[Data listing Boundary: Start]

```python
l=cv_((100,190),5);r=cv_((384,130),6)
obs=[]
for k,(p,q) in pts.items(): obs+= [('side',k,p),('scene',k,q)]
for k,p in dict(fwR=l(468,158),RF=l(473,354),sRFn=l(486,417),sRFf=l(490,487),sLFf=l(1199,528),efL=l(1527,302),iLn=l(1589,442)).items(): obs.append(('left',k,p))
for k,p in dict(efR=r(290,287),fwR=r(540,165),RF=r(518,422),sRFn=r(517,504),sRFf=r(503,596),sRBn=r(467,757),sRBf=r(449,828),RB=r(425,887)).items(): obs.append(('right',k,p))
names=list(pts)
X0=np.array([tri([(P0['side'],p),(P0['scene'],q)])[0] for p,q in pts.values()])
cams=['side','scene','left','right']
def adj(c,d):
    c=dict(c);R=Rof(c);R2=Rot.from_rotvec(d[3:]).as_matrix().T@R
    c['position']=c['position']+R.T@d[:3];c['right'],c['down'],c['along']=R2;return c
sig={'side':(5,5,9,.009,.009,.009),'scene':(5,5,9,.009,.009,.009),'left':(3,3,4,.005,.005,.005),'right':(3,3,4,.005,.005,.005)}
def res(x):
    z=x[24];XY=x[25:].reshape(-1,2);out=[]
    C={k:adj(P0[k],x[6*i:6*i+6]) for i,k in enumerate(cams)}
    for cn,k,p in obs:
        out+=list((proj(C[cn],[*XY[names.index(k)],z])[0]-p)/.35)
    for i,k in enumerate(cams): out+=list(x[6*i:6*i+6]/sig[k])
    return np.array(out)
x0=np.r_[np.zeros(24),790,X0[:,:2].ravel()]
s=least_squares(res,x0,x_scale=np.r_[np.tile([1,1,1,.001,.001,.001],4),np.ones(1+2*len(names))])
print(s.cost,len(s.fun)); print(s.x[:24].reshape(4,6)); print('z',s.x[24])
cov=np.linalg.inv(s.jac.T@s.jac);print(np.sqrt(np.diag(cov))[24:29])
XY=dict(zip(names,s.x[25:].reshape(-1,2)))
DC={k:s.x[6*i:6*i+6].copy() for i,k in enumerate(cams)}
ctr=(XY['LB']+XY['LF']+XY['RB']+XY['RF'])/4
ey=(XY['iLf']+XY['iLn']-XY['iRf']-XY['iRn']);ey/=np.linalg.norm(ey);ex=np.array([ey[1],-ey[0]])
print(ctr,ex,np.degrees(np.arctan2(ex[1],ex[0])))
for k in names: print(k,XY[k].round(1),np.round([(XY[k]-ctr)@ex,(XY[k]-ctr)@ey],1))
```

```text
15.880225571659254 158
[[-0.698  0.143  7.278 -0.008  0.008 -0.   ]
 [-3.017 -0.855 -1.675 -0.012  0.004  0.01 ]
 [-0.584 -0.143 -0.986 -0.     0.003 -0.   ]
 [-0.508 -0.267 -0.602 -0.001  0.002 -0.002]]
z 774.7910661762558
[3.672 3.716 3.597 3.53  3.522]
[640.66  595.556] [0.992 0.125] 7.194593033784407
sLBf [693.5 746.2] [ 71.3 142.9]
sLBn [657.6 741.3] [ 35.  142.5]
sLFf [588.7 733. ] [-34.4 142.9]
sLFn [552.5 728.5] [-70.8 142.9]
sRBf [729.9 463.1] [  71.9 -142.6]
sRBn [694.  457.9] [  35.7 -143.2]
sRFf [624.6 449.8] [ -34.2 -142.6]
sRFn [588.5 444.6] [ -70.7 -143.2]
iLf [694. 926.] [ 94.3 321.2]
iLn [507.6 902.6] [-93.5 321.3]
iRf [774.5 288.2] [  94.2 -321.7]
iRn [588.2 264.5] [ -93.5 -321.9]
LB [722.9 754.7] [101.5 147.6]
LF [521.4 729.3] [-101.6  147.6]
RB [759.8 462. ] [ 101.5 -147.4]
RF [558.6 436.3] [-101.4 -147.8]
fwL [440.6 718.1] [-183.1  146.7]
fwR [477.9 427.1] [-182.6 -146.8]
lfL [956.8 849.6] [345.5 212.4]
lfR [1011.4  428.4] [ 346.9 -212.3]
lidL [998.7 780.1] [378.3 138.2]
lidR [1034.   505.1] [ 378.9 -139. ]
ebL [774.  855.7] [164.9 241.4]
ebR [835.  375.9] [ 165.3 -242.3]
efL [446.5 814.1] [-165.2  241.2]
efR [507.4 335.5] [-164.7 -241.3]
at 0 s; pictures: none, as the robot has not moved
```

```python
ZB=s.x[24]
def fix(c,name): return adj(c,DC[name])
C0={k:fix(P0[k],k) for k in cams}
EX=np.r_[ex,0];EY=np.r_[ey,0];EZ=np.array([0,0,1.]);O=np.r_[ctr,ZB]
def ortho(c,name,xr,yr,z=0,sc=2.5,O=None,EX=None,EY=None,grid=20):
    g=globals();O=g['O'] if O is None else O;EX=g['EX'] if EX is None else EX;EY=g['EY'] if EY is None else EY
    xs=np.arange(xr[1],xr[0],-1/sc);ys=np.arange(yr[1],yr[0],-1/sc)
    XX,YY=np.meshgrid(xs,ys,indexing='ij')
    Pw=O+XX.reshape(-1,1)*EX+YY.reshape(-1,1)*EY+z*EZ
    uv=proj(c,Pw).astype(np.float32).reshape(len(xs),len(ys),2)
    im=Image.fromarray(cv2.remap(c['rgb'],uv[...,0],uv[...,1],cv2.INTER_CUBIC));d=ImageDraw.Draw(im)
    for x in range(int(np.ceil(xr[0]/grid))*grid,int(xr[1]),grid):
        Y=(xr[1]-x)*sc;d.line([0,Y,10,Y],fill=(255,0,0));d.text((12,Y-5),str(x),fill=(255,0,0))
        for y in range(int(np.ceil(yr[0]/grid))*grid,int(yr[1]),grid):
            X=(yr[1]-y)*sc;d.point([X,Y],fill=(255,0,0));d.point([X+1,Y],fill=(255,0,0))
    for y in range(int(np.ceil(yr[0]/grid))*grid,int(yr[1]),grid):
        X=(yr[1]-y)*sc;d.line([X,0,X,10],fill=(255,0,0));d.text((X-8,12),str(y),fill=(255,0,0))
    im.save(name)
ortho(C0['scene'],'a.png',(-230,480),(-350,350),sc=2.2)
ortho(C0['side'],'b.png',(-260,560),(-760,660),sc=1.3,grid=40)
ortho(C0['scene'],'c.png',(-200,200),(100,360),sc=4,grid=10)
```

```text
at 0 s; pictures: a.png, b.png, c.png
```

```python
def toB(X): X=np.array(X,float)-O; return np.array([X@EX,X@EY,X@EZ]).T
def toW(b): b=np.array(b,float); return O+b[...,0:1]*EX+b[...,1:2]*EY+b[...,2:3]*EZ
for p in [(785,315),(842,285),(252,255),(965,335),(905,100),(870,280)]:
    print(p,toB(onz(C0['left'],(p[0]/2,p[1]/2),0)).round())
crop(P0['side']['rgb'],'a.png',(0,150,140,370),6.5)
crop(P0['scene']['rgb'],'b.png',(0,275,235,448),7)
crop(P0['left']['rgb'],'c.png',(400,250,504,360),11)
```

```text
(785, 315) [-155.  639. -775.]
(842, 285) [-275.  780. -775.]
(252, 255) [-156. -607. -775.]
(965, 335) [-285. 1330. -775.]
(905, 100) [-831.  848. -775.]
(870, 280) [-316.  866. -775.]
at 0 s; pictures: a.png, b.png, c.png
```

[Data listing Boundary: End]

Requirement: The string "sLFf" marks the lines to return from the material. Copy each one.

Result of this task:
for k,p in dict(fwR=l(468,158),RF=l(473,354),sRFn=l(486,417),sRFf=l(490,487),sLFf=l(1199,528),efL=l(1527,302),iLn=l(1589,442)).items(): obs.append(('left',k,p))
sLFf [588.7 733. ] [-34.4 142.9]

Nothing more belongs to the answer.